Undeterred by the postponed lab work and excited at the prospect of shooting for their second gold medal, the Tirupati team never lose sight of the big picture: “Our project basically focuses on delaying the process of Antimicrobial Resistance,” says Omkar. “AMR is inevitable, it cannot be stopped. Bacteria will continue to evolve. But our research will definitely help slow it down. This will give researchers more time to come up with new ideas, newer antibiotics, newer mechanisms to kill bacteria.”

In the meantime, both JOGL and iGEM are focused on getting the balls rolling in tackling the Sustainable Development Goals, even if it means relaying work over multiple teams and several generations.

For Marc Buckley, United Nations Advocate for the SDGs, the international collaborative roadmap for 2030 is no less than a global reset: “There’s no more questioning.

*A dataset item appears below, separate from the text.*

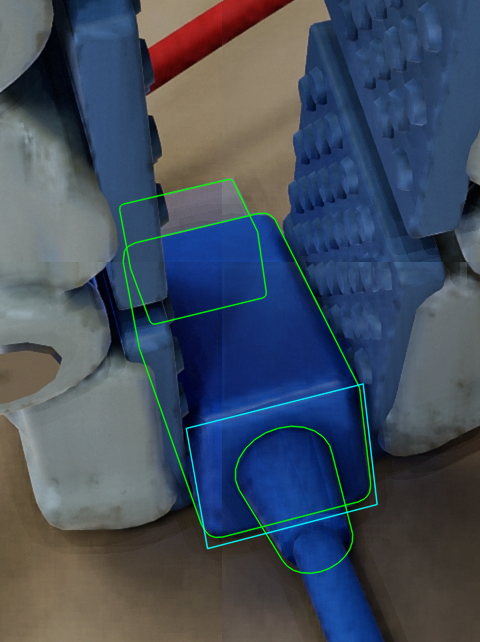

We need your help, your work, to make sure that we do it, because this is the future we’re going toward,” he says on a panel addressing this year’s iGEM competitors.

“We’re in a time of metamorphosis. We’re like the butterfly that’s in the cocoon. We’re at the gooey stage. And there’s no way back to the caterpillar stage. We’ve got to make it through that gooey stage to the butterfly stage, because there’s no in-between. So we’re moving forward.”